The ${\bar K}N$ interaction in higher partial waves

TL;DR

This paper develops a chiral ${ar K}N$ interaction model incorporating higher partial waves, improving the description of meson-baryon scattering data at energies around 2 GeV.

Contribution

It introduces a detailed derivation of partial wave amplitudes from the chiral SU(3) Lagrangian up to d-waves and implements a nonperturbative unitarization to enhance data modeling.

Findings

Higher partial waves extend the energy range of accurate scattering data description.

The model accounts for structures in reaction cross sections beyond s-wave limitations.

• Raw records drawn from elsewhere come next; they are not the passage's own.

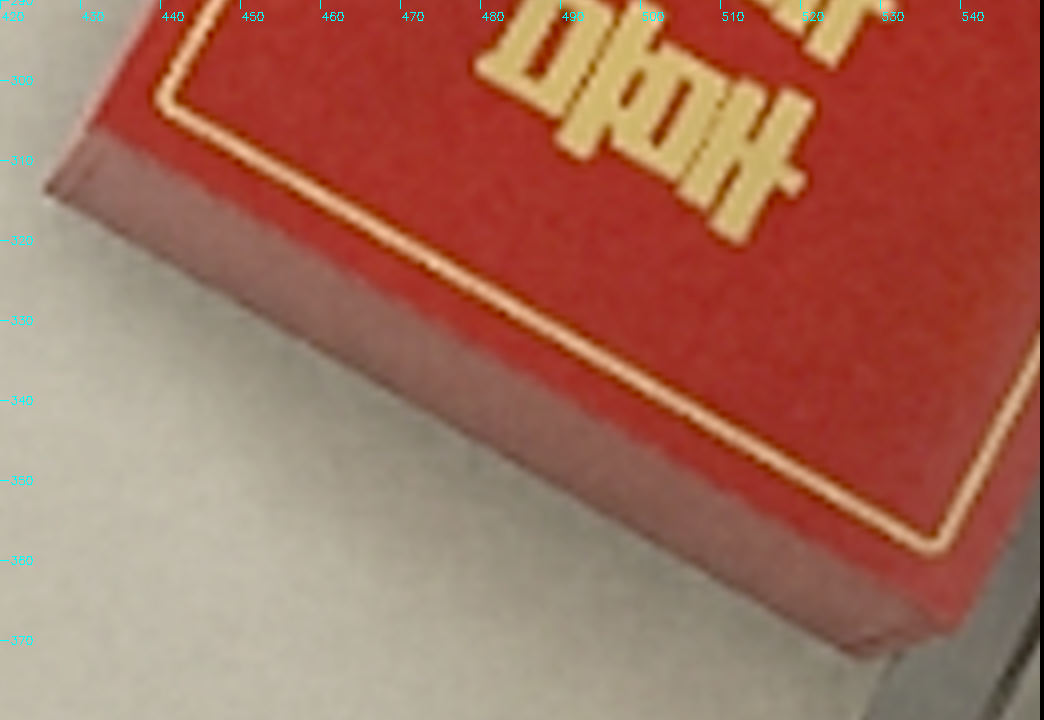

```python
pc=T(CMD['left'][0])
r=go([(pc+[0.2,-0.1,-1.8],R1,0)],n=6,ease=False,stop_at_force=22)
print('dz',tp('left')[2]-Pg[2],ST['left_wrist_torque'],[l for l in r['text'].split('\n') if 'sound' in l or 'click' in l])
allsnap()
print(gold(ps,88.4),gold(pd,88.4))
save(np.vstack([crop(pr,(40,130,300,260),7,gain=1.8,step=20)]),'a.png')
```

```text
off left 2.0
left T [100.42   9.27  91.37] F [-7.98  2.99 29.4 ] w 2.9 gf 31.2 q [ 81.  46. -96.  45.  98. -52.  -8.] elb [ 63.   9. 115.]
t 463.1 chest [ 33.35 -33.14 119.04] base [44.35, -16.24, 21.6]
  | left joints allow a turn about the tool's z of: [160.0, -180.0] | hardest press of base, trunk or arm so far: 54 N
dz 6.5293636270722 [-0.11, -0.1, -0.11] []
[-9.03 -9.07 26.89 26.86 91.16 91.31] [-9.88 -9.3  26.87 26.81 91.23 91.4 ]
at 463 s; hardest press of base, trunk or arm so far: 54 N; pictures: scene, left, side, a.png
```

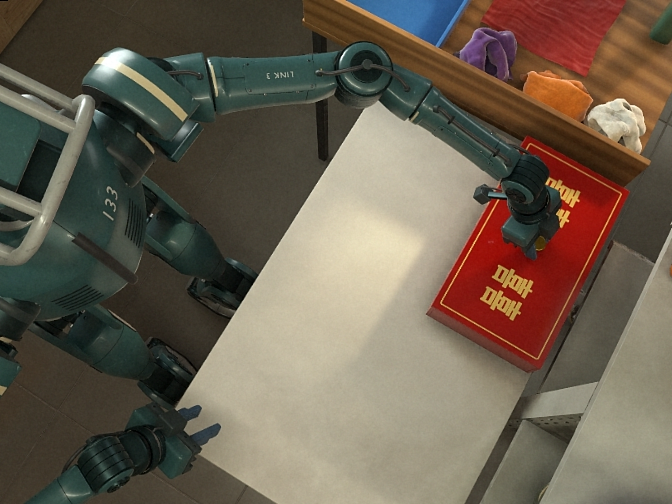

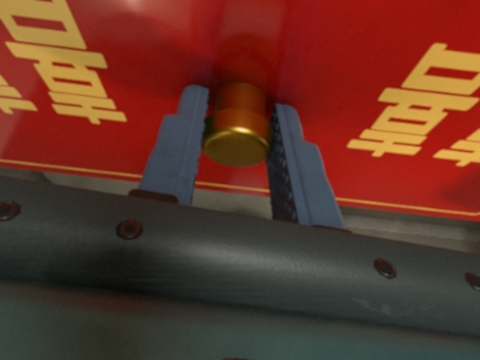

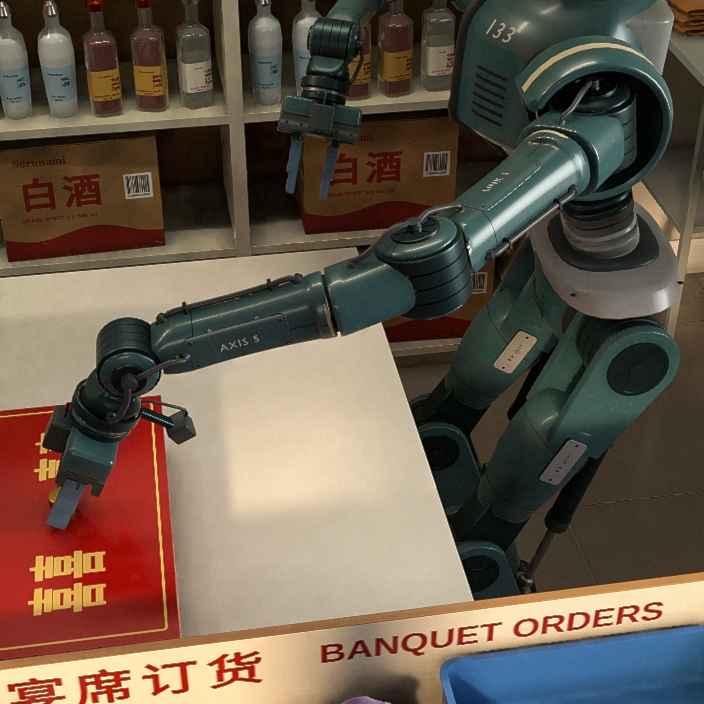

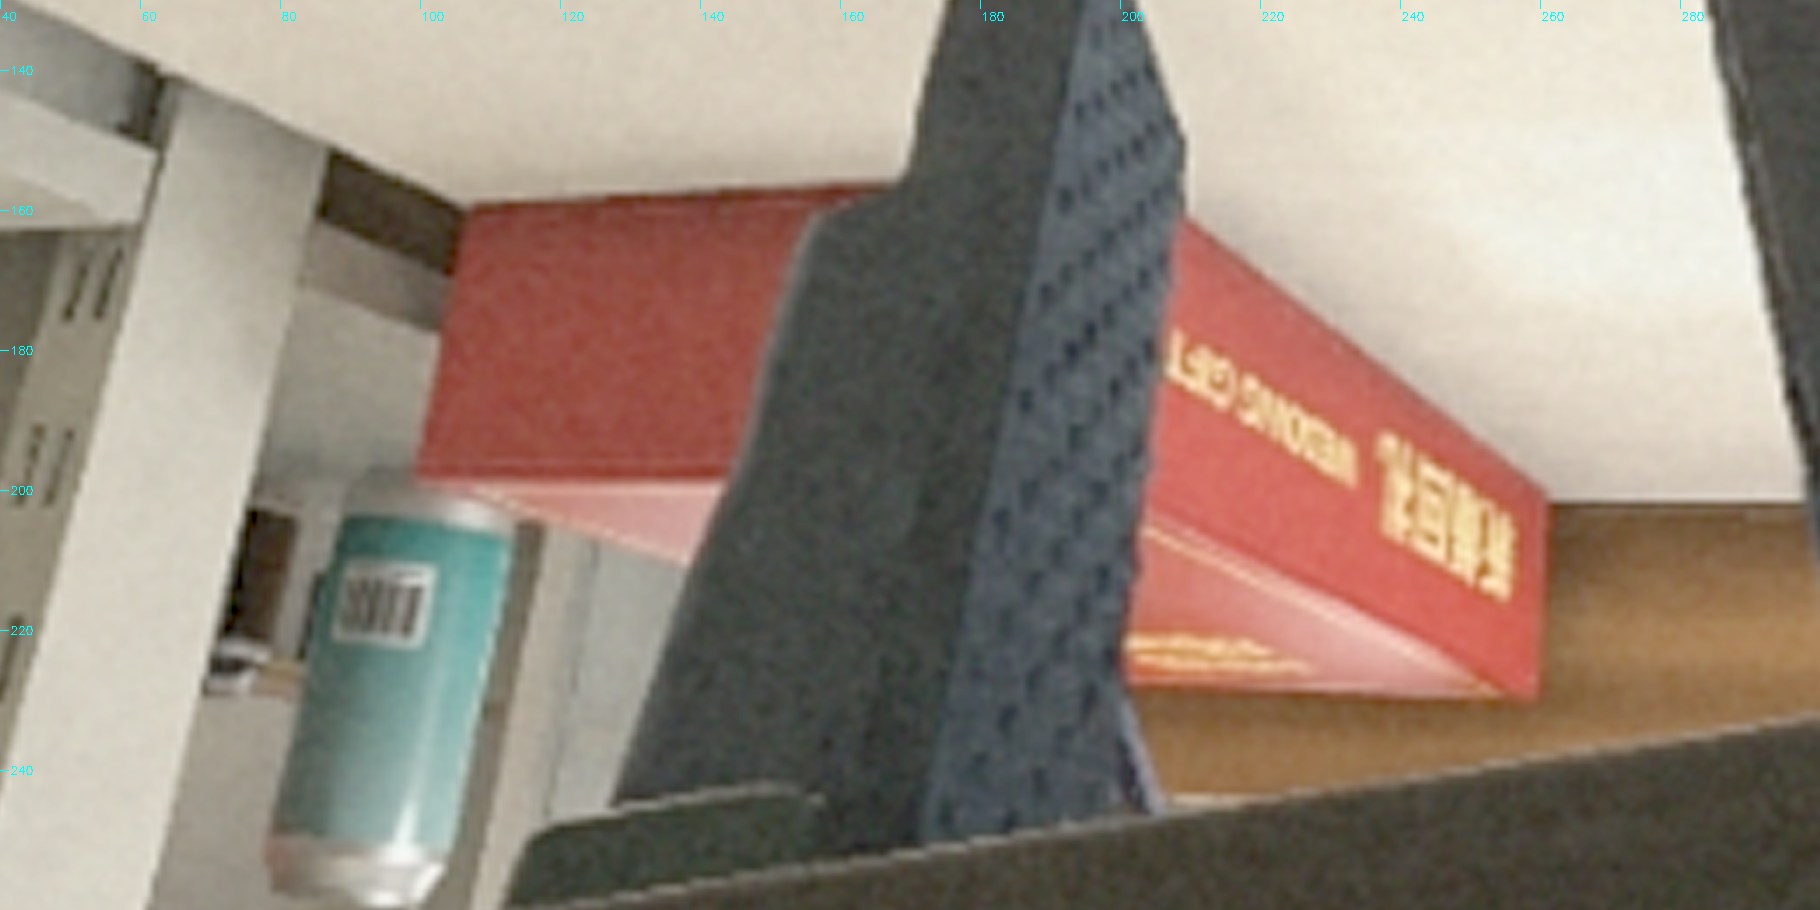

Encouraging results suggest improved understanding of meson-baryon interactions at higher energies.

Abstract

We present a chiral ${\bar K}N$ interaction model that has been developed and optimized in order to account for the experimental data of inelastic ${\bar K}N$ reaction channels that open at higher energies. In particular, we study the effect of the higher partial waves which originate directly from the chiral Lagrangian, as they could supersede the role of high-spin resonances employed in earlier phenomenological models to describe meson-baryon cross sections in the 2~GeV region. We present a detailed derivation of the partial wave amplitudes that emerge from the chiral SU(3) meson-baryon Lagrangian up to the d-waves and next-to-leading order in the chiral expansion. We implement a nonperturbative unitarization in coupled channels and optimize the model parameters to a large pool of experimental data in the relevant energy range where these new contributions are expected to be important. The obtained results are encouraging. They indicate the ability of the chiral higher partial waves to extend the description of the scattering data to higher energies and to account for structures in the reaction cross sections that cannot be accommodated by theoretical models limited to the s-waves.